Le préfet de Calais condamné pour le démantèlement d’un camp de migrants

Par Epoch Times avec AFP
30 mars 2022 07:49 Mis à jour: 30 mars 2022 10:49

Le préfet du Pas-de-Calais a été condamné pour s’être affranchi de l’autorité judiciaire lors du démantèlement d’un campement de migrants à Calais en 2020, une décision qui remet en cause le cadre juridique de nombreuses expulsions selon les plaignants.

La préfecture, qui a 15 jours pour contester cet arrêt de la cour d’appel de Douai (Nord), n’a pas souhaité réagir à la décision.

Dans son arrêt du 24 mars, la cour condamne le préfet pour « voie de fait », lui reprochant d’avoir pris l’initiative de l’expulsion, et temporairement privé de liberté les occupants du site, sans cadre juridique adéquat.

Les requérants, 11 exilés et huit associations de défense des migrants – dont le Secours catholique et l’Auberge des migrants – avaient assigné le préfet en décembre 2020.

Ils demandaient que soit jugée « illégale » l’évacuation menée le 29 septembre 2020 sur la zone dite du Virval, où campaient plus de 800 migrants au passage en Grande-Bretagne.

Une décision qui remet en cause la notion de « flagrance »

Cette décision met à mal l’utilisation récurrente par l’État pour procéder à des expulsions de campements migratoires sur le littoral nord du cadre juridique de la « flagrance » – applicable lorsqu’un délit est constaté depuis moins de 48 heures, selon l’avocate des plaignants, Me Eve Thieffry.

« Le juge confirme ce ce disent les associations depuis des années : que le préfet n’a aucun pouvoir personnel à évacuation des personnes sur le littoral et à déplacement sous la contrainte », a-t-elle commenté.

Un tweet de Gérald Darmanin comme élément

Le préfet a assuré avoir agi sur décision du procureur, au lendemain de l’ouverture d’une enquête en « flagrance » sur la présence de 450 tentes.

Le tribunal estime au contraire qu’il a agi de sa propre initiative, s’appuyant sur un tweet du ministre de l’Intérieur Gérald Darmanin qui disait son « soutien à la Préfecture 62 » pour l’opération.

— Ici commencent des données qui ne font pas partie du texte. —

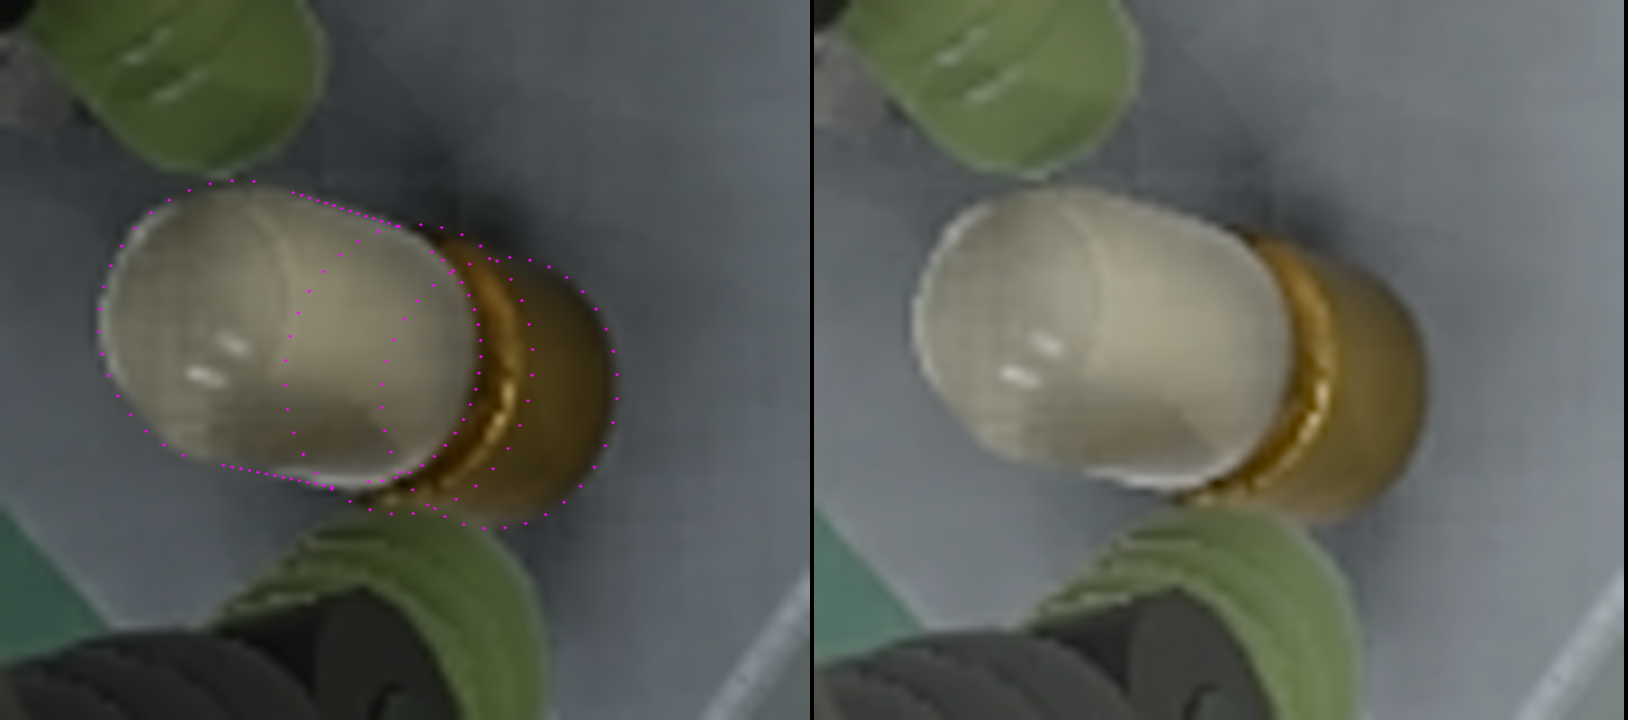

Le communiqué préfectoral alors publié indiquait aussi que les tentes étaient installées depuis « plusieurs semaines », tandis que l’importance des moyens mis en œuvre – dont 30 bus – confirmait une organisation en amont.

« Ces éléments viennent contredire l’hypothèse de la découverte de l’infraction la veille » de l’évacuation, souligne la Cour. Or, « la préfecture du Pas-de-Calais n’a requis aucune autorisation du juge administratif afin de procéder à l’évacuation » comme requis pour une opération hors du cadre de la flagrance.

En outre, la préfecture a outrepassé ses prérogatives en privant temporairement de liberté les migrants escortés vers des bus, sous pression de la police, tranche la cour.

5000 euros de dommages pour chacun des migrants

La présence de nombreux policiers encerclant les exilés lors de cette évacuation, la plus importante de ce type depuis 2016,  était « de nature à constituer une contrainte », relève la cour.

Les requérants ont demandé 5000 euros de dommages pour chacun des migrants et 1000 euros par association. Sauf recours de la préfecture, une audience doit trancher le 23 mai de ces dommages.

En première instance le 6 janvier 2021, le tribunal judiciaire de Boulogne-sur-Mer s’était déclaré incompétent, la préfecture ayant requis la saisine du tribunal administratif. « Les témoignages produits ne permettent pas de conclure à l’emploi de la contrainte durant la phase de mise à l’abri », avait notamment jugé le tribunal.